Por outro lado, o gasto por aluno no Brasil, expresso em porcentagem do PIB per capita, praticamente dobrou no mesmo período (ainda que tenha sido destinado de forma desigual entre os níveis de ensino). Isso sugere que o sistema educacional é ineficaz na distribuição e ineficiente na aplicação dos recursos disponíveis, pois, apesar de ter-se quase dobrado o volume de recursos, não houve melhoria no desempenho dos alunos. Infelizmente não tivemos “conquistas” na educação básica nos últimos 18 anos, apenas aumento de gastos (não podemos dizer investimento, pois não houve retorno). Quando falo em conquista, refiro-me a ensinar cada criança e cada jovem a ser capaz de fazer contas e operações mais complexas, entender conceitos, interpretar textos, analisar opções, avaliar alternativas, tomar decisões, resolver problemas da vida cotidiana e ser criativo. Afinal, o objetivo da educação escolar é ensinar, e o que é aprendido é a medida do que e do como se ensina: se não há aprendizado é porque o ensino é falho, ineficiente e ineficaz, seja por quais razões forem. Nessas circunstâncias, colocar mais dinheiro no sistema equivale a jogar dinheiro fora; é preciso antes identificar, atacar e eliminar as causas que estão na raiz da ineficiência do sistema.

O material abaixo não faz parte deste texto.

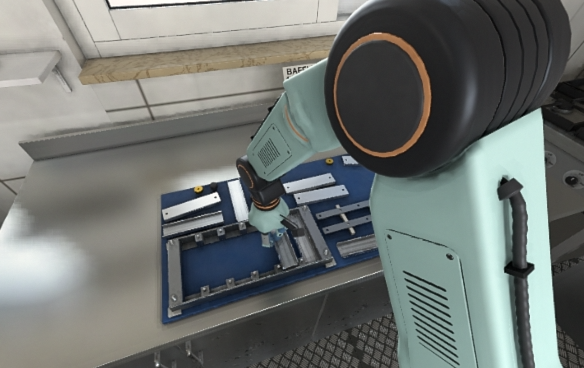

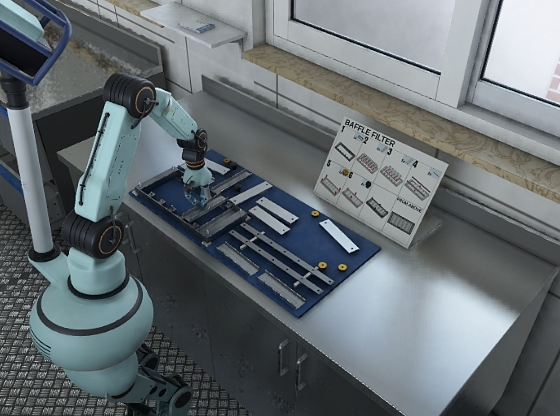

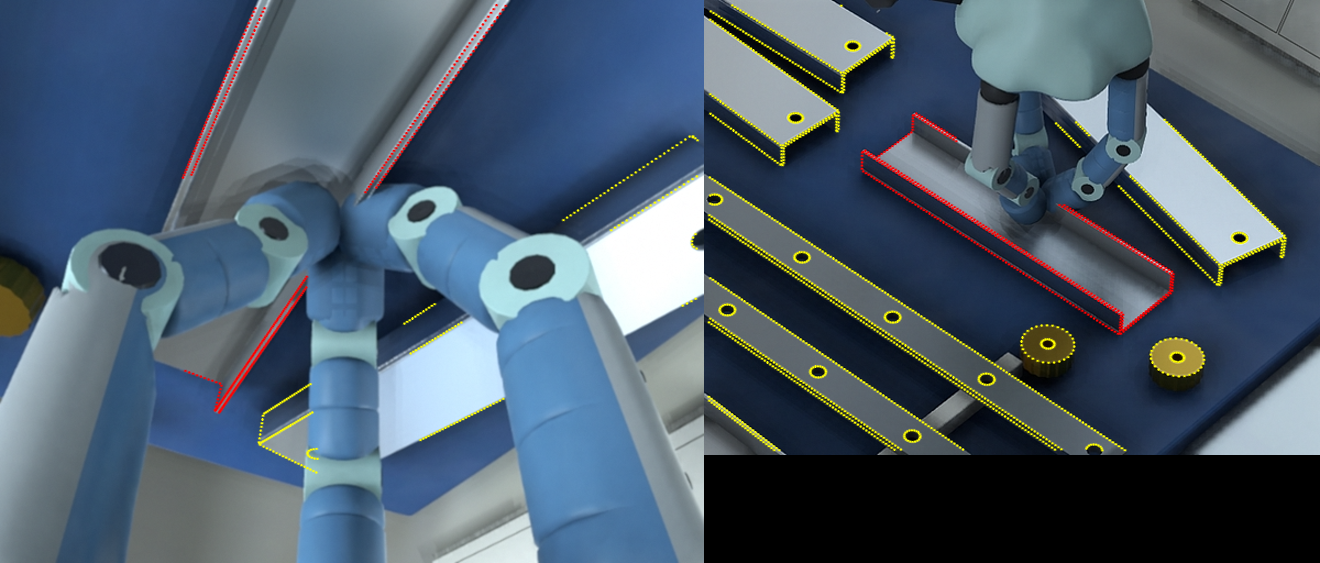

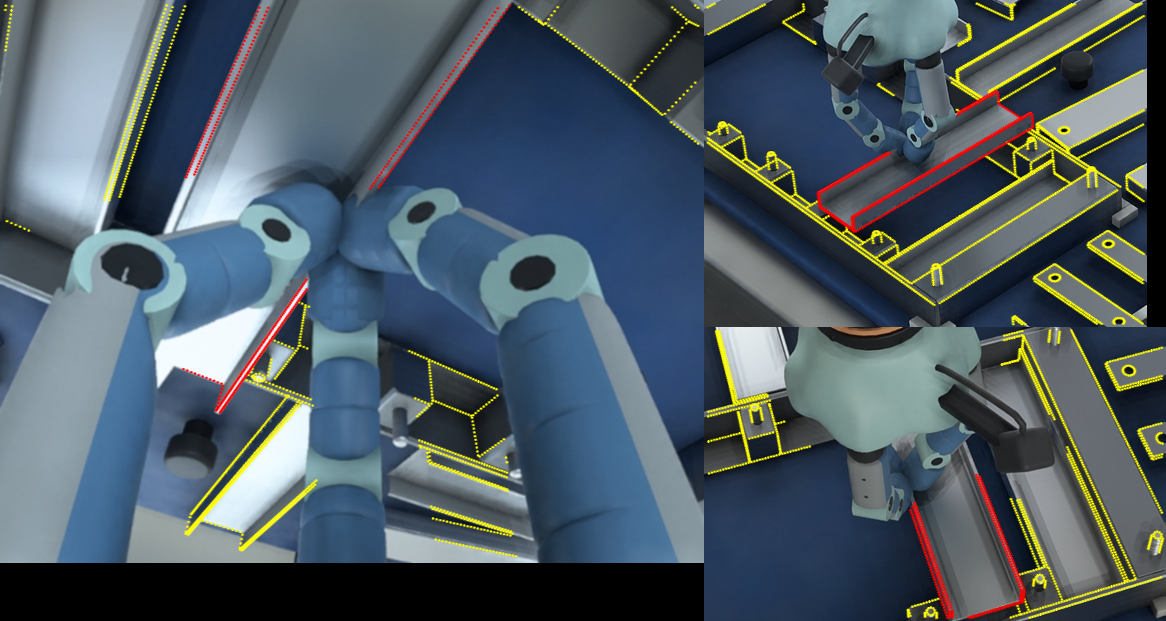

Nós, profissionais da educação, precisamos nos incomodar com esses resultados; eles são o espelho do nosso trabalho. Não estou jogando o jogo da culpa, mas chamando-nos coletivamente à razão por uma questão de responsabilidade profissional, social e moral. Precisamos fazer um exercício sério de introspecção e metacognição como ponto de partida. Se sabemos ensinar, por que não ensinamos? Se não sabemos ensinar, o que nos falta aprender? A metacognição é o único caminho que permite identificar nossas deficiências e nossos pontos fortes, bem como as estratégias para aprender com eles. Só ela pode levar-nos a ter a humildade de saber buscar o auxílio necessário. É preciso que compreendamos, honestamente, o que nos está faltando para ser capaz de ensinar melhor. É preciso que saibamos como desenvolver as habilidades necessárias para bem cumprir com nossas responsabilidades profissionais e sociais. Essa é a parte que nos cabe e por onde devemos começar. Depois que a tivermos cumprido com louvor, certamente teremos o necessário respaldo moral para olhar para outros agentes (governo, família, comunidade etc.) e ajudá-los a fazer a parte deles. Antes disso, falta-nos autoridade para tal.